For example, last week, as the currency approached the $ 30,000 threshold, many experts warned investors they were ready to exert influence, indicating that major cryptocurrency assets are on the verge of collapse. correct themselves and may fluctuate again. USD 20,000 area.
However, in just one day Bitcoin started trading with longs again, retested the $ 38,500 limit, only witnessed a sell off, and eventually settled into the $ 33,500 area. For many of the cryptocurrency veterans who might be in the office for another day, others are calling the hike the “Elon candle”, and Tesla CEO Elon Musk posted on his Twitter “Bitcoin” been added and published in the CV. For 40 million Internet subscribers, the following encrypted message is “inevitable.”
Whatever the reason, recent price swings have scared institutional investors or are they still looking to buy Bitcoin? But if that is the case, it would be strange to see BTC stay in the $ 30,000-40,000 range, as there are reports that high-profile players will pick up large amounts of Bitcoin. For example, when BTC fell 15% on January 22, MicroStrategy announced another BTC buy transaction worth around $ 10 million.
Regarding this, George Donnelly, CEO of the Bitcoin Cash Panmoni transaction system, told Cointelegraph that there is no doubt that the institution still wants to buy Bitcoin:
“Grayscale is expanding to create new DeFi trusts, and people are buying shares of MicroStrategy to gain access to BTC. As retail interest seems low, BTC could stay at around 30,000. So far, this bull market does not It wasn’t as strong as the last bull market. Few seem to be happy about it. ”
In addition, he pointed out that the main reason for the failure of BTC was that the currency developers “were deliberately limiting the efficiency of the network for ideological reasons” and even trying to reduce the ecosystem by moving the field of use towards the second layer of the network. Security. Even so, he still estimates that the currency “will exceed $ 40,000” within the next three months.

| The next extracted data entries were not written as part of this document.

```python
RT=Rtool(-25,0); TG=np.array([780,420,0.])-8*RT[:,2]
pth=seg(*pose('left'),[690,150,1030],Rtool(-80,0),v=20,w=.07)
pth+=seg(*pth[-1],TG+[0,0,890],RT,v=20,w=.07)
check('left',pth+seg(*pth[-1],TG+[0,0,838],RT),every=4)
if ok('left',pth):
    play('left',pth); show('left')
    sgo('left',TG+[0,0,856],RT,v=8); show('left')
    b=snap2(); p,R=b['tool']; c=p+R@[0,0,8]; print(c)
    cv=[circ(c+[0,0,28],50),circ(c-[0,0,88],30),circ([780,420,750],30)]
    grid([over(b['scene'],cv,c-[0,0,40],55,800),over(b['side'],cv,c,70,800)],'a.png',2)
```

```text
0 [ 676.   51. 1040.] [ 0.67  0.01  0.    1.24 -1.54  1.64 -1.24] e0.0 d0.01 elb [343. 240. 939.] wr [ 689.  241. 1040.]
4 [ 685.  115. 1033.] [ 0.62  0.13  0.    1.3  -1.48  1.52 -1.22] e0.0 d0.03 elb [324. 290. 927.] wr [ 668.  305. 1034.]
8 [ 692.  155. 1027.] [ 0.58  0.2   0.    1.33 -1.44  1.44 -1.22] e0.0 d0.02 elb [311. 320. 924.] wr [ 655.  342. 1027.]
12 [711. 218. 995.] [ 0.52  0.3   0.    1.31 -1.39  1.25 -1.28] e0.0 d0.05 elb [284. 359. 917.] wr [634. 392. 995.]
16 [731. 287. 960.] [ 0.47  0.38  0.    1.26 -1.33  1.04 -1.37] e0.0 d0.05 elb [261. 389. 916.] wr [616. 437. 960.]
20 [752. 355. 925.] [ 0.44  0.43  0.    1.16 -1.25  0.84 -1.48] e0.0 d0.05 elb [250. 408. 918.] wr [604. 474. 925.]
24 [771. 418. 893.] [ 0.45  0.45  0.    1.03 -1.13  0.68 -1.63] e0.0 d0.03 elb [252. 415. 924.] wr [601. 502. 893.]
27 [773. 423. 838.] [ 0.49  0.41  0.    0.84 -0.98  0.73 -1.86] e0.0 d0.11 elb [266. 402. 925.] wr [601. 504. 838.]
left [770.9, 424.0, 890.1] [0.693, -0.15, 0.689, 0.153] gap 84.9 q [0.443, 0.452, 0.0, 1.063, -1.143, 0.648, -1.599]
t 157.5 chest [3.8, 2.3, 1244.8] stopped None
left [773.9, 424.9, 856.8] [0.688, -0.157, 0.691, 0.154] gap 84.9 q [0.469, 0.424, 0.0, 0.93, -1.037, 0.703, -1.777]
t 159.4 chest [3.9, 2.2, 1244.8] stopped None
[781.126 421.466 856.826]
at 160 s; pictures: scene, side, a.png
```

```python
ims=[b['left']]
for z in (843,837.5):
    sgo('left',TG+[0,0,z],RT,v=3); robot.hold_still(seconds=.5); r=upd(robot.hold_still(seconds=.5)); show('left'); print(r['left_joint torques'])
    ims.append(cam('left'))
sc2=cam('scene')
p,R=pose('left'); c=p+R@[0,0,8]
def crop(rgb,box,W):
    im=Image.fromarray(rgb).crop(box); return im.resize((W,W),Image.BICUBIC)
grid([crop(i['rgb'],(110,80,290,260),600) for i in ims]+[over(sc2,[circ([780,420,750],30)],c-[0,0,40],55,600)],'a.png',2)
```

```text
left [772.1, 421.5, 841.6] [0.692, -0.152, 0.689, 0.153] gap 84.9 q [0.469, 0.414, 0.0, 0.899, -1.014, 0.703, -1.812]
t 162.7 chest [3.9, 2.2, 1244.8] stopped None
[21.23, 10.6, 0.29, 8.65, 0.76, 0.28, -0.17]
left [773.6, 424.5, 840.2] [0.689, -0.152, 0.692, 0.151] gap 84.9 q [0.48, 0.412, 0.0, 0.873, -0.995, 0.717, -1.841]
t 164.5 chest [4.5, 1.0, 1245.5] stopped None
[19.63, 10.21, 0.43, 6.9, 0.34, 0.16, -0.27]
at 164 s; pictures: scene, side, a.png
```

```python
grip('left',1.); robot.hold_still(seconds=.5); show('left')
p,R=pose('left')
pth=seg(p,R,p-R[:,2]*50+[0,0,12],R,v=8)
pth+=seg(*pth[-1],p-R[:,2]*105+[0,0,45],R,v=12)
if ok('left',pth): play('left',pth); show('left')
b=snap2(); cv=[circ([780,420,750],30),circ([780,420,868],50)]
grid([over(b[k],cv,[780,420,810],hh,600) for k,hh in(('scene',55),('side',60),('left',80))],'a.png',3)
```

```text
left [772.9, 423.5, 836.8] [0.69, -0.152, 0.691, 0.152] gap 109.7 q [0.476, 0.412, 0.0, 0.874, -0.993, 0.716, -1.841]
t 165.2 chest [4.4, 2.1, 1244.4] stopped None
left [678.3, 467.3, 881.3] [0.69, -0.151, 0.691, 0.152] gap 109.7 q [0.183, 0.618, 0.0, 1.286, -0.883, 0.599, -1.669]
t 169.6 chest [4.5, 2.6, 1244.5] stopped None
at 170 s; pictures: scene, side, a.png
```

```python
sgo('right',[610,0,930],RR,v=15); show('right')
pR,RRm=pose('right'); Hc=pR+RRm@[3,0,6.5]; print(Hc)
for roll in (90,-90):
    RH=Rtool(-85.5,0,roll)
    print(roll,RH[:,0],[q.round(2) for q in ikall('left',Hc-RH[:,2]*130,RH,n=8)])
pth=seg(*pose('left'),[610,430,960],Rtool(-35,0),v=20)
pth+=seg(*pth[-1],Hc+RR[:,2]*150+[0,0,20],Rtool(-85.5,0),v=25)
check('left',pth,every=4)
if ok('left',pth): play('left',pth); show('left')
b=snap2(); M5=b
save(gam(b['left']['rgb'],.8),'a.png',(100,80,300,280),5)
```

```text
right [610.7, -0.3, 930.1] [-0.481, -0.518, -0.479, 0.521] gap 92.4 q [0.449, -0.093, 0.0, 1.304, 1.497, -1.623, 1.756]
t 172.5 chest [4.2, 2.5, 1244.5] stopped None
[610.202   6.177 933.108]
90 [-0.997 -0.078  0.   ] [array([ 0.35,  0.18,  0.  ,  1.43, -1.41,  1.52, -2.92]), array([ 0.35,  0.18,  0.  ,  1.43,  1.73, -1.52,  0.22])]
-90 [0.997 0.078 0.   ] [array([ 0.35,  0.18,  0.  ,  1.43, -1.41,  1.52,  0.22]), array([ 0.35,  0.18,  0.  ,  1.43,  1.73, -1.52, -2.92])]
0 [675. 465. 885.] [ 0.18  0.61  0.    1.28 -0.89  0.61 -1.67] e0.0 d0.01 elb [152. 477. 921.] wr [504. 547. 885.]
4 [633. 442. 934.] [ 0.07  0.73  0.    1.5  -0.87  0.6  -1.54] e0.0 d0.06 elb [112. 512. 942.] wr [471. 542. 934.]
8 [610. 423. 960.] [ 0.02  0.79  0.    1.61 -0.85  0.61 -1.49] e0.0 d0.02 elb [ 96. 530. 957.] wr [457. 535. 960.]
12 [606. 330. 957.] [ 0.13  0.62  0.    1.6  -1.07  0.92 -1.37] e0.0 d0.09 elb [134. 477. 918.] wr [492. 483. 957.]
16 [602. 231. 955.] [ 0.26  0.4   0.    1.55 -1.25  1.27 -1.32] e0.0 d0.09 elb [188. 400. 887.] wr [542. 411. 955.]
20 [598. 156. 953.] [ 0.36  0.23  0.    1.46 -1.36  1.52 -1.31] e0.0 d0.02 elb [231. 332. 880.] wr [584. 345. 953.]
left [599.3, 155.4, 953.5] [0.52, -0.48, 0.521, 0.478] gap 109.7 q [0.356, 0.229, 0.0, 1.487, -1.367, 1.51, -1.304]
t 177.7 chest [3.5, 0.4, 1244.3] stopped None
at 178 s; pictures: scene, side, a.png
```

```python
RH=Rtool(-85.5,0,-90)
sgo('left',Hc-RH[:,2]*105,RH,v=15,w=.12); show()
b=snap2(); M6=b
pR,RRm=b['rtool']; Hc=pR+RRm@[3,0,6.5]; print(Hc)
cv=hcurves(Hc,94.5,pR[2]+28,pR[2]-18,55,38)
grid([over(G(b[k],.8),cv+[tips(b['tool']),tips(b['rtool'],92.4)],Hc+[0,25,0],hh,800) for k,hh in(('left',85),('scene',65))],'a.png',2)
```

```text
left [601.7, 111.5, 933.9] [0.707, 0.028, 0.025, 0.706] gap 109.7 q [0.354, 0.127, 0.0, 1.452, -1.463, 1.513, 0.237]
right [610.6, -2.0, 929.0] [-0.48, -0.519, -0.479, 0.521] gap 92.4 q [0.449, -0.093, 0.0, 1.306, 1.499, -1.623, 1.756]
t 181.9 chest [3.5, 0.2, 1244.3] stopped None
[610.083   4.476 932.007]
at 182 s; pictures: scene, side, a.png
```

Bitcoin doesn’t stop, it just adapts
In addition to the new $ 2 trillion stimulus package, due to new US President Joe Biden (Joe Biden) and the Federal Reserve (Fed), the cryptocurrency propaganda has again caused a stir, all the more so as more and more people are starting to learn more about cryptocurrency. The future impact of this uncontrolled currency printing and how to reduce the dollar to unprecedented levels.
Filipe Castro, co-founder of Utrust, a cryptocurrency e-commerce platform, told Cointelegraph that the continued expansion or dilution of the US dollar coin supply pool would sooner or later mask the impact of inflation. Growth of the US economy:
“While consumers don’t feel much inflation in goods and services, it has manifested itself in the rise in US dollar-denominated assets (such as stock market value, real estate, commodities, and crypto). currencies). Many institutions have not chosen to hold cash as a safe haven, but funds are invested accordingly. ”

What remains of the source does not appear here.